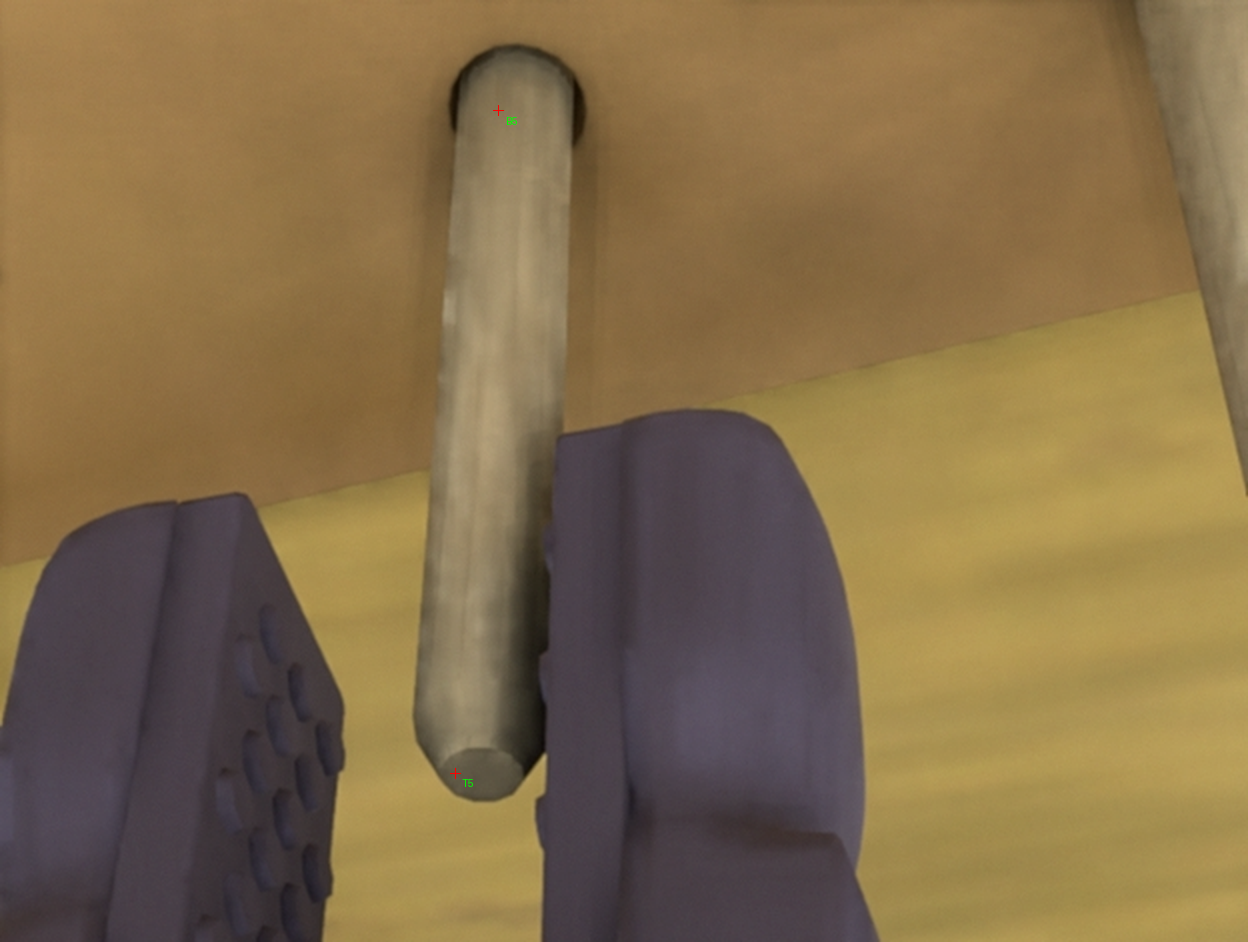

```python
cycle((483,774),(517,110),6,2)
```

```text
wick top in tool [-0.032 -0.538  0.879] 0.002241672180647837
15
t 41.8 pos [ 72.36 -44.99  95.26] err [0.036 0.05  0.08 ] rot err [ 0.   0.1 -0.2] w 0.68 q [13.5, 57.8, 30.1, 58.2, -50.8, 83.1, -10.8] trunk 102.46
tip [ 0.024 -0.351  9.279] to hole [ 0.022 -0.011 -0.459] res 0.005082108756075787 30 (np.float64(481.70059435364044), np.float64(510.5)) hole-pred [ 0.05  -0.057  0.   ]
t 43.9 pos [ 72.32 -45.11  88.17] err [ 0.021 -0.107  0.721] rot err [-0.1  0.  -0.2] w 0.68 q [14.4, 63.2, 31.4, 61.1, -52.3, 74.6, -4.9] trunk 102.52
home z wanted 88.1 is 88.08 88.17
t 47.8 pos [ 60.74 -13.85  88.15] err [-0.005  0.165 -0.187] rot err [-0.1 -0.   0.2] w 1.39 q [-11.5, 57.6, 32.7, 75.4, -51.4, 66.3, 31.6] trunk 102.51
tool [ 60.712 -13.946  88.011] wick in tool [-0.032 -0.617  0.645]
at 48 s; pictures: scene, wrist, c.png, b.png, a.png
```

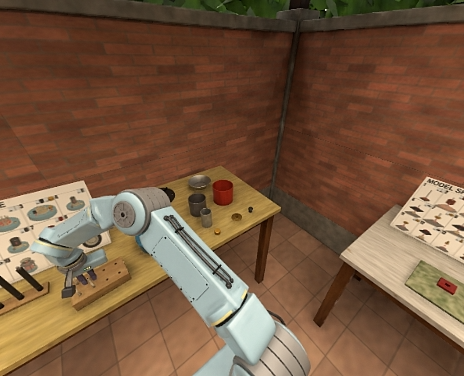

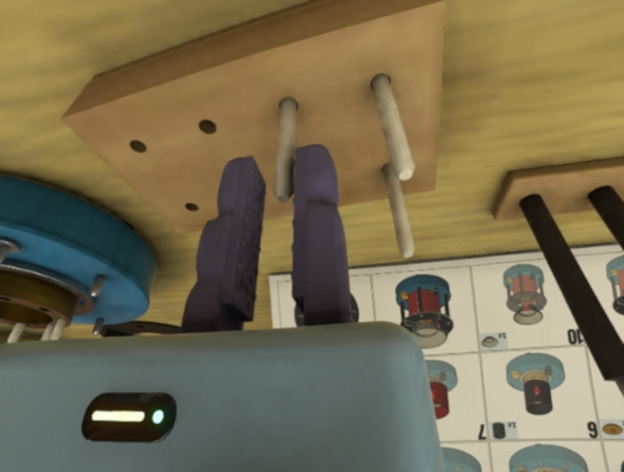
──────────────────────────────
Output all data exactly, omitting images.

```python
cycle((483,774),(517,110),6,2)
```

```text
wick top in tool [-0.032 -0.538  0.879] 0.002241672180647837
15
t 41.8 pos [ 72.36 -44.99  95.26] err [0.036 0.05  0.08 ] rot err [ 0.   0.1 -0.2] w 0.68 q [13.5, 57.8, 30.1, 58.2, -50.8, 83.1, -10.8] trunk 102.46
tip [ 0.024 -0.351  9.279] to hole [ 0.022 -0.011 -0.459] res 0.005082108756075787 30 (np.float64(481.70059435364044), np.float64(510.5)) hole-pred [ 0.05  -0.057  0.   ]
t 43.9 pos [ 72.32 -45.11  88.17] err [ 0.021 -0.107  0.721] rot err [-0.1  0.  -0.2] w 0.68 q [14.4, 63.2, 31.4, 61.1, -52.3, 74.6, -4.9] trunk 102.52
home z wanted 88.1 is 88.08 88.17
t 47.8 pos [ 60.74 -13.85  88.15] err [-0.005  0.165 -0.187] rot err [-0.1 -0.   0.2] w 1.39 q [-11.5, 57.6, 32.7, 75.4, -51.4, 66.3, 31.6] trunk 102.51
tool [ 60.712 -13.946  88.011] wick in tool [-0.032 -0.617  0.645]
at 48 s; pictures: scene, wrist, c.png, b.png, a.png
```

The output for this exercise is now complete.